Computing the face value of a note payable

On December 31, 2011, East Race Kayak Club decided to borrow $20,000 for two years. The Bend Bank currently is charging a 10 percent effective annual interest rate on similar loans.

REQUIRED:

a. Assume that the club borrows $20,000 and signs a two-year note with a 10 percent stated annual interest rate. What would be the face amount of the note payable?

b. Assume that the club borrows $20,000 and signs a two-year note with a stated annual interest rate of zero. What would be the face amount of the note payable?

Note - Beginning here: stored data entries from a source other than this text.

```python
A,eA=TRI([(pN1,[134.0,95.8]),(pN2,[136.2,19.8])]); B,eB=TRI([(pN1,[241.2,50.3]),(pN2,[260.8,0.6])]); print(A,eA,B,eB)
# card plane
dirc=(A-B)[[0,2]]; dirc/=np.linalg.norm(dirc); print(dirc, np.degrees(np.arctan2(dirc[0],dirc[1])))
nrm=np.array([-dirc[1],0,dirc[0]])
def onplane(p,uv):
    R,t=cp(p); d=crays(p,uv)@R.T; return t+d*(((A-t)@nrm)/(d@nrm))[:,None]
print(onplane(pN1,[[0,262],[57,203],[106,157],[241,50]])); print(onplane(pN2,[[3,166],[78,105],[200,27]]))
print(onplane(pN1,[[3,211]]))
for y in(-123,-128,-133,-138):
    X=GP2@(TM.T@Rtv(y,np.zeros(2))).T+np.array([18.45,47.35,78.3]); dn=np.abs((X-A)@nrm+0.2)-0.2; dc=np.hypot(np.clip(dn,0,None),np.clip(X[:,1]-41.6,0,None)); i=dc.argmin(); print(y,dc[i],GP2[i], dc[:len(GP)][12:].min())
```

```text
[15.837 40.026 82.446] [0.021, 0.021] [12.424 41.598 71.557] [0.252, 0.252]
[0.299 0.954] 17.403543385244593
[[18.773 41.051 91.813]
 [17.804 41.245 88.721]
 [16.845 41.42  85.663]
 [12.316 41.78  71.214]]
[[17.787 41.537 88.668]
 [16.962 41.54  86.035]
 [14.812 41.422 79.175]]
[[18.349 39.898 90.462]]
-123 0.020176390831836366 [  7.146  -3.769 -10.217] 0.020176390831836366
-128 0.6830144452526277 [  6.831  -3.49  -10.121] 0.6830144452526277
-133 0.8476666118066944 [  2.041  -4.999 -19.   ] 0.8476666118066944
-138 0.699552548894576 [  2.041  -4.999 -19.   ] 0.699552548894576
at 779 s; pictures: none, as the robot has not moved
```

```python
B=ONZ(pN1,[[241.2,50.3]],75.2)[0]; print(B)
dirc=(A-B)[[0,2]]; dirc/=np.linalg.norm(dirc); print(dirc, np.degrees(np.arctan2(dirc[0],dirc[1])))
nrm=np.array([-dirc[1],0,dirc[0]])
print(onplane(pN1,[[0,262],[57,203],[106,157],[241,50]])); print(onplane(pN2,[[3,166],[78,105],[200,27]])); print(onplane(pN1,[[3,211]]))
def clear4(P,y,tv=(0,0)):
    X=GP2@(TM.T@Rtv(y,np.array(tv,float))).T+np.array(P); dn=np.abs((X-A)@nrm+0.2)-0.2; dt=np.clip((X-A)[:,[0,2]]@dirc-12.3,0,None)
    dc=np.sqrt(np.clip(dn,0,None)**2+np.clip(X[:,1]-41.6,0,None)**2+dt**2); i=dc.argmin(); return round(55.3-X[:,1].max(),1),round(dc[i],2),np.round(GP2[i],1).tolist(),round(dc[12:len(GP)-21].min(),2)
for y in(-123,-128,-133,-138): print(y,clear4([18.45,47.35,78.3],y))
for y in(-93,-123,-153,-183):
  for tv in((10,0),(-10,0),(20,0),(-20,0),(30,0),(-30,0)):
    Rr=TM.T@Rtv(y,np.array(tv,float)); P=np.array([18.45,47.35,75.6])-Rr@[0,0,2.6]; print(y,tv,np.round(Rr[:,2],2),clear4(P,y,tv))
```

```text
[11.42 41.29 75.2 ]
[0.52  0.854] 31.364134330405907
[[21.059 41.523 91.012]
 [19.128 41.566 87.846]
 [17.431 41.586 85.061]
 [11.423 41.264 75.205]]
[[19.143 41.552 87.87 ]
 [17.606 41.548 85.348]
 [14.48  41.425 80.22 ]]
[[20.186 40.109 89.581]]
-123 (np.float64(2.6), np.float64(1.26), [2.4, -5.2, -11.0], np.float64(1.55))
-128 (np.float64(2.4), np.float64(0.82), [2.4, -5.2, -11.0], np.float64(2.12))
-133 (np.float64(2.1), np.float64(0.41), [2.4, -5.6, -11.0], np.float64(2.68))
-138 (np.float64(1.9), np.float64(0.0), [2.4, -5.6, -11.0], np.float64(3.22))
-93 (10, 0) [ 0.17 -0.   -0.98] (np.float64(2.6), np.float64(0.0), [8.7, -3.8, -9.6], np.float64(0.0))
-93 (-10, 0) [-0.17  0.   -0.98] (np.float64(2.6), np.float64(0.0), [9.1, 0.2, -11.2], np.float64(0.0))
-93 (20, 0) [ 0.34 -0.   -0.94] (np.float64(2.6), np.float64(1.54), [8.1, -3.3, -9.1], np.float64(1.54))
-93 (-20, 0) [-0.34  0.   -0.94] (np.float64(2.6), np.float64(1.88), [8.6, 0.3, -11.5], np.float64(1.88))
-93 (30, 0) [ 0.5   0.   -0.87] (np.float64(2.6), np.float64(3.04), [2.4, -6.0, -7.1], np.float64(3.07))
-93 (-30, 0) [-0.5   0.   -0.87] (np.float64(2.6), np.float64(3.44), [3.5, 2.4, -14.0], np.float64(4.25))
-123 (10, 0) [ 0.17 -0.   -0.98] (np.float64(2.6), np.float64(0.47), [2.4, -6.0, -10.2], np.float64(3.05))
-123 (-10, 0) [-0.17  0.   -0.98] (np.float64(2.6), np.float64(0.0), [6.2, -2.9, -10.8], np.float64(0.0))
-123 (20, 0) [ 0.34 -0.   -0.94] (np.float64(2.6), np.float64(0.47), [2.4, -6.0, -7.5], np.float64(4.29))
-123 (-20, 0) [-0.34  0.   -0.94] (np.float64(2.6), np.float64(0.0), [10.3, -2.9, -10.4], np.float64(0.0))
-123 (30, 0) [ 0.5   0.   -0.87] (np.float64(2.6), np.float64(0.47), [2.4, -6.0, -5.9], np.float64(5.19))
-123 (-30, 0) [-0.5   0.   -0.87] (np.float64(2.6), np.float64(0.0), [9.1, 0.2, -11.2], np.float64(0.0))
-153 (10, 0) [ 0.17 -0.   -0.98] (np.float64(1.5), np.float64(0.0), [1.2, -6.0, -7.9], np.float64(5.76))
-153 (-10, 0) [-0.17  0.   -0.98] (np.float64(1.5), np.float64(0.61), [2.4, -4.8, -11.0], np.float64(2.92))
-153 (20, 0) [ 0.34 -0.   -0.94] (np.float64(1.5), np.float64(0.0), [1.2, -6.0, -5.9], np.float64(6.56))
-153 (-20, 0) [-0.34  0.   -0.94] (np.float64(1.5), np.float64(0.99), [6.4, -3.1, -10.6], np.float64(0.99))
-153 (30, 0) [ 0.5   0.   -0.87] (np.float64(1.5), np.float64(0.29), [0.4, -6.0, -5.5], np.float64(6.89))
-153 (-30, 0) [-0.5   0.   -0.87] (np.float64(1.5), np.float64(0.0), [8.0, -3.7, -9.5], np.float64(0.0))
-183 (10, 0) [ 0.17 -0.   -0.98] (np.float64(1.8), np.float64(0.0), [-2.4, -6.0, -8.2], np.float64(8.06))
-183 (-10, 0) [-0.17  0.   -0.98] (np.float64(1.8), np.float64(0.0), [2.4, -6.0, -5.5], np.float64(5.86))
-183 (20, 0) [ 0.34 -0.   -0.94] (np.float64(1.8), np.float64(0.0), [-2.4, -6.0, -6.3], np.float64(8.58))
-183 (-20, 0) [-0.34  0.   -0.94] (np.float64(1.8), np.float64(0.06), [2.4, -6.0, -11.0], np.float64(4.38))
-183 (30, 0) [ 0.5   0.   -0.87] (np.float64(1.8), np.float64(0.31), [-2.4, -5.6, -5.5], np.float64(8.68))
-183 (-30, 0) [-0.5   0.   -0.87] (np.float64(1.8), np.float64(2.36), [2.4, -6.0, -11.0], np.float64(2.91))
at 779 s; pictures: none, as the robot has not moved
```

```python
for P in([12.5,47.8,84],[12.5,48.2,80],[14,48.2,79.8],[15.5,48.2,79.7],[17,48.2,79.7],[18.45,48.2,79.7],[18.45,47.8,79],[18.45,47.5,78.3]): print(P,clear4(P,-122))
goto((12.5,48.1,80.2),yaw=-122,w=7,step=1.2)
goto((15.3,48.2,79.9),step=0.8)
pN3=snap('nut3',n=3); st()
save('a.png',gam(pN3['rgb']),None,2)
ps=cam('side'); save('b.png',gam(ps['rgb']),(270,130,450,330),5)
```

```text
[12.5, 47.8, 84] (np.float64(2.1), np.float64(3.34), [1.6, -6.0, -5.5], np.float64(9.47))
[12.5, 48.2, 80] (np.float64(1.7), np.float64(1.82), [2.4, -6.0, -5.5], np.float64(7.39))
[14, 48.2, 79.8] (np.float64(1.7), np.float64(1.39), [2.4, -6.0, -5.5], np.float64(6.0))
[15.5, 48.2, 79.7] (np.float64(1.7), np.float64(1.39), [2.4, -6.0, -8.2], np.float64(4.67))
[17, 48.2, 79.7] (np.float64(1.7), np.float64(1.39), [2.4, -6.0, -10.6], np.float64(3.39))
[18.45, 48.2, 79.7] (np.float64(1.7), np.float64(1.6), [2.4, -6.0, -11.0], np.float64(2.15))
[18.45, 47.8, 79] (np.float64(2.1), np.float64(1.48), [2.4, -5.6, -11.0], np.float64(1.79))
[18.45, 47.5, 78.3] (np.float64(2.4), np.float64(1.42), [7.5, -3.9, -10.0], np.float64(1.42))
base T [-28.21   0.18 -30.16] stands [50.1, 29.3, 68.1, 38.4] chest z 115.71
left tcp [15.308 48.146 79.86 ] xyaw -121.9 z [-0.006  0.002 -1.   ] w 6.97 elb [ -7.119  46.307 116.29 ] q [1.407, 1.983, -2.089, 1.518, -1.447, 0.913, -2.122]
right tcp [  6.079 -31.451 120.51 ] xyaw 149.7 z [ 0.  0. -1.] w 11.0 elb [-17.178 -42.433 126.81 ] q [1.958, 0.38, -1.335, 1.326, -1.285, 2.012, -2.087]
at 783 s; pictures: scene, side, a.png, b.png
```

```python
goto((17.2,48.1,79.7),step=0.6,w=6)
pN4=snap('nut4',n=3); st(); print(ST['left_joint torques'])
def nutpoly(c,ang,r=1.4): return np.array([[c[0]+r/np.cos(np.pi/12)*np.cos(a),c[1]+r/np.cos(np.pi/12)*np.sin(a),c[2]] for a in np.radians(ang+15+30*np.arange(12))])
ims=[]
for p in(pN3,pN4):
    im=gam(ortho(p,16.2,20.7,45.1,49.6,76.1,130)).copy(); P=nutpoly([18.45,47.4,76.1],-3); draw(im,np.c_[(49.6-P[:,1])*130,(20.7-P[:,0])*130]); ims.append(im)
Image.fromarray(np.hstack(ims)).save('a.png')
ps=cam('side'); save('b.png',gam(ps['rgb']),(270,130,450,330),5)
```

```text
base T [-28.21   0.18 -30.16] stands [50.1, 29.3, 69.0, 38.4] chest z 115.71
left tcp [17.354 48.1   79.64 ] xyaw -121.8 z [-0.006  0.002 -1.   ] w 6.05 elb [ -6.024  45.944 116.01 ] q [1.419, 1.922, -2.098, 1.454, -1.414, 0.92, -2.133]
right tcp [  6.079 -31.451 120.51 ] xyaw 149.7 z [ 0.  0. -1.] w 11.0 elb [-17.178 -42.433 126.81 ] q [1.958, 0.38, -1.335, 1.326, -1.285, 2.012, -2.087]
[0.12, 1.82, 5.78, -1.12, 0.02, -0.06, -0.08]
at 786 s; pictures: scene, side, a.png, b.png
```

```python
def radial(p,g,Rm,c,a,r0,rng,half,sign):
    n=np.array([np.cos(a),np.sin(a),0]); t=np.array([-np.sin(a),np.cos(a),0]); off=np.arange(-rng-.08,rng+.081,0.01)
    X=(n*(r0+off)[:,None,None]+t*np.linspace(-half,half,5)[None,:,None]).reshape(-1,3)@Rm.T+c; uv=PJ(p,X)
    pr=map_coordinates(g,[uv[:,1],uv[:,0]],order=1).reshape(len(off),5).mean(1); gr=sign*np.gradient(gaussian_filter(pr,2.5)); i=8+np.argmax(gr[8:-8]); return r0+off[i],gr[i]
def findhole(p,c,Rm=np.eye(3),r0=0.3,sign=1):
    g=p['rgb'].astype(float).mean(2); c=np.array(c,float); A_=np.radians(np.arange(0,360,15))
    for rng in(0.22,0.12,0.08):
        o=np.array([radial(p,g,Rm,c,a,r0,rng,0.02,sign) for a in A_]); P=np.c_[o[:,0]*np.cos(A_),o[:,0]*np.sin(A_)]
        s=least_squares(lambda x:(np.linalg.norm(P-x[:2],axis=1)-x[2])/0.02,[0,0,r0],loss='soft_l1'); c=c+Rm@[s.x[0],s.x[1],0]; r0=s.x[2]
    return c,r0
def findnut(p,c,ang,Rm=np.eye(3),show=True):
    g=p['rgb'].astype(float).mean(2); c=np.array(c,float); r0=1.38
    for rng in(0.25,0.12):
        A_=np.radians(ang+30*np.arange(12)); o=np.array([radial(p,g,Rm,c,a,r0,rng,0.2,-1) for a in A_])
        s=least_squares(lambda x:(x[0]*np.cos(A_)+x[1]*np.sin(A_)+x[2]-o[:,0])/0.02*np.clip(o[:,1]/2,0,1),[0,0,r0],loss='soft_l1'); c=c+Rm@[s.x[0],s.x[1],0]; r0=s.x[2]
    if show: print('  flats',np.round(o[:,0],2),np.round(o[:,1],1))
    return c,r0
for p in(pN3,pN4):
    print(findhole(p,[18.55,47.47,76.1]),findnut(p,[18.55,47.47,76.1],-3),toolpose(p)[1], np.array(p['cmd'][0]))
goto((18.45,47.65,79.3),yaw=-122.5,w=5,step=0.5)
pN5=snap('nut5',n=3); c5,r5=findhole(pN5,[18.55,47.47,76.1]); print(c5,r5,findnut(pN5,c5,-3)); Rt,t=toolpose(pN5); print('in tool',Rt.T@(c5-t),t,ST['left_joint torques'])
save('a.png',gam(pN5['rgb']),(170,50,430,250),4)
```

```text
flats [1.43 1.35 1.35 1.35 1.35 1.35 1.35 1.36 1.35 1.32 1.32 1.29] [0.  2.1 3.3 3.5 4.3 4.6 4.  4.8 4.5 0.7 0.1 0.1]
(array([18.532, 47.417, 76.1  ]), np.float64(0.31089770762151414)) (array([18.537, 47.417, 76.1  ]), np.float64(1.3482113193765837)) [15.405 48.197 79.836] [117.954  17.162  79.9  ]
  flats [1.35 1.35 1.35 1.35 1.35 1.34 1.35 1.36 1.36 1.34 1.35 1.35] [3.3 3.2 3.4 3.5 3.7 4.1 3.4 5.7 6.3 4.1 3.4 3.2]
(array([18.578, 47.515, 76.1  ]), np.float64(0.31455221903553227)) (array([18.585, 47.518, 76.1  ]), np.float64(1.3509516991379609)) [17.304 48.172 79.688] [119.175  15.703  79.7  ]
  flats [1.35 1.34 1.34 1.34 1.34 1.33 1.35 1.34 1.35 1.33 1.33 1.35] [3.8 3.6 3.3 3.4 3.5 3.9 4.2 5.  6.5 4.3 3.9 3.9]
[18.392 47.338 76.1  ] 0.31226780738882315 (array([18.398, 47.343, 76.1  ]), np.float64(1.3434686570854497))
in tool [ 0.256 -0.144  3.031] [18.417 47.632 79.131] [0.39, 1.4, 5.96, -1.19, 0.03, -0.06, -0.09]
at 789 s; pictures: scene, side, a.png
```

c. Prepare the journal entry to record the note payable, assuming that the club signs

(1) the note in (a).

(2) the note in (b).

d. Prepare the entries necessary on December 31, 2013, assuming that the club signs

(1) the note in (a) (interest payable on December 31).

(2) the note in (b).

P11-2

Accounting for bonds with an effective rate greater than the stated rate

image

Hartl Enterprises issued ten $1,000 bonds on September 30, 2011, with a stated annual interest rate of 8 percent. These bonds will mature on October 1, 2021, and have an effective rate of 10 percent. Interest is paid semiannually on October 1 and April 1. The first interest payment will be made on April 1, 2012.

REQUIRED:

a. Without computing the present value of the bonds, will they be issued at par value, at a discount, or at a premium? Explain your answer. ...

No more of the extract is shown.